Biosensors are a key part of our medical testing. They detect health conditions by analyzing tiny fluid samples of blood or saliva. They’re extremely useful, so improving their performance can lead to great strides in speeding up medical diagnoses and response times. That’s the future painted by Shayan Saeidi, a PhD student in electrical and computer engineering, whose work focuses on designing a new type of biosensor using an integrated laser system.
Shayan Saeidi’s research aims to solve common problems with current biosensors, such as their size, cost and the need for extra equipment.
A new approach to biosensing
Saeidi’s innovation comes from combining two types of light-based technology that are usually studied separately: semiconductor lasers and plasmonics. The result is a novel laser structure optimized for sensing biological samples.

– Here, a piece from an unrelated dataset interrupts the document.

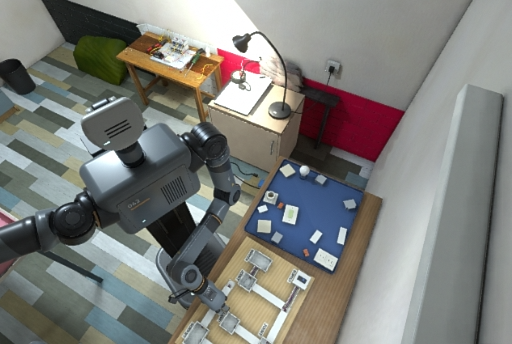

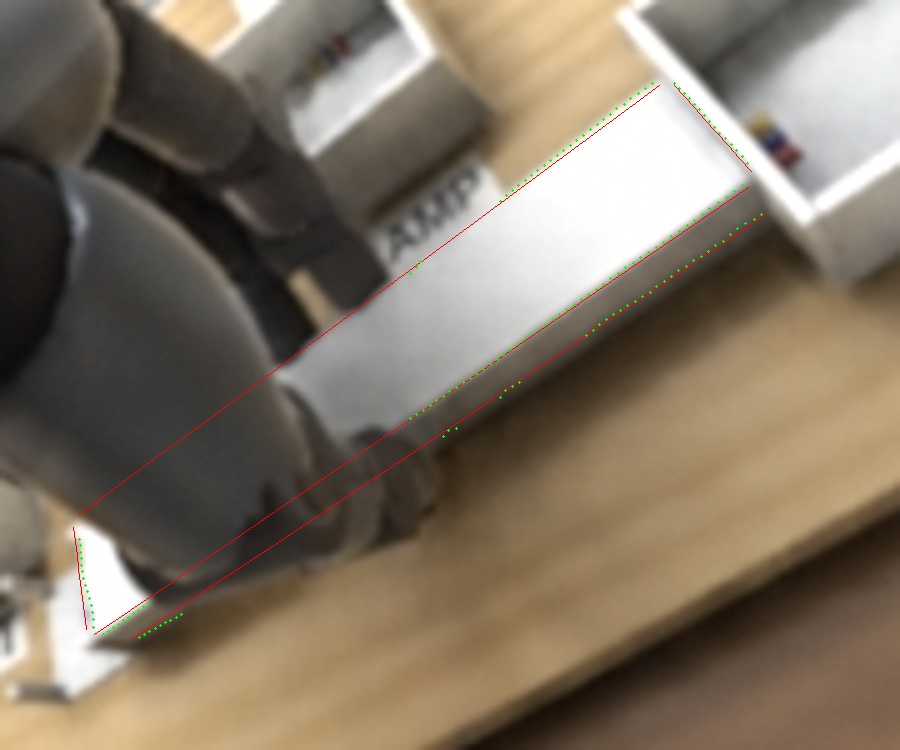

More specifically, his research focuses on extending the use of semiconductor-based laser diodes to biosensing applications.
The laser shines light directly onto a fluid sample, such as a drop of blood, and the way the light changes reveals what’s inside. This allows the sensor to detect signs of illness, or other important health indicators, with great sensitivity, which could in turn lead to quicker testing and more accurate results.
Quick, accessible results
In comparison to current commercial biosensors, this new design lowers both cost and size of biosensors.
“By removing the need for an external light source, we make the device smaller and more convenient to use, especially outside traditional labs,” Saeidi explains. “It could make medical testing faster and easier to access for both doctors and patients.”
With these improvements in place, the smaller biosensor could be used in places like clinics and emergency rooms subject to low light conditions, or in remote locations where larger or more expensive devices aren’t available. It opens new avenues for health equity and accessibility.
From idea to working prototype
The project started with drawings and computer models to figure out how the laser should work. Now, after about a year of development, the team is building the device at the University of Ottawa’s NanoFab facility under the supervision of Pierre Berini and preparing to test it.
In the future, Saeidi hopes to continue refining the technology and eventually bring it to market where it can support everyday health care.
In addition to contributing to advances in medical technology, his research is also advancing the field of photonics itself by bridging the gap between two different laser technologies. It could lead to further innovations as new discoveries are made.
Saeidi sees exciting possibilities beyond this project. “I want to help develop photonic devices and circuits, whether in industry or academia,” he says. “Both play important roles in creating new technologies that improve our lives.”
Photonics, a uOttawa Engineering priority
Shayan Saeidi was awarded first place in the photonics for devices, networks and energy category at the 2025 Engineering and Computer Science Graduate Poster Competition, held during Research Day at the Faculty of Engineering.
uOttawa Engineering research in this area explores light-based technologies that drive innovations in communication, health care, quantum computing, environmental sensing, and sustainable energy.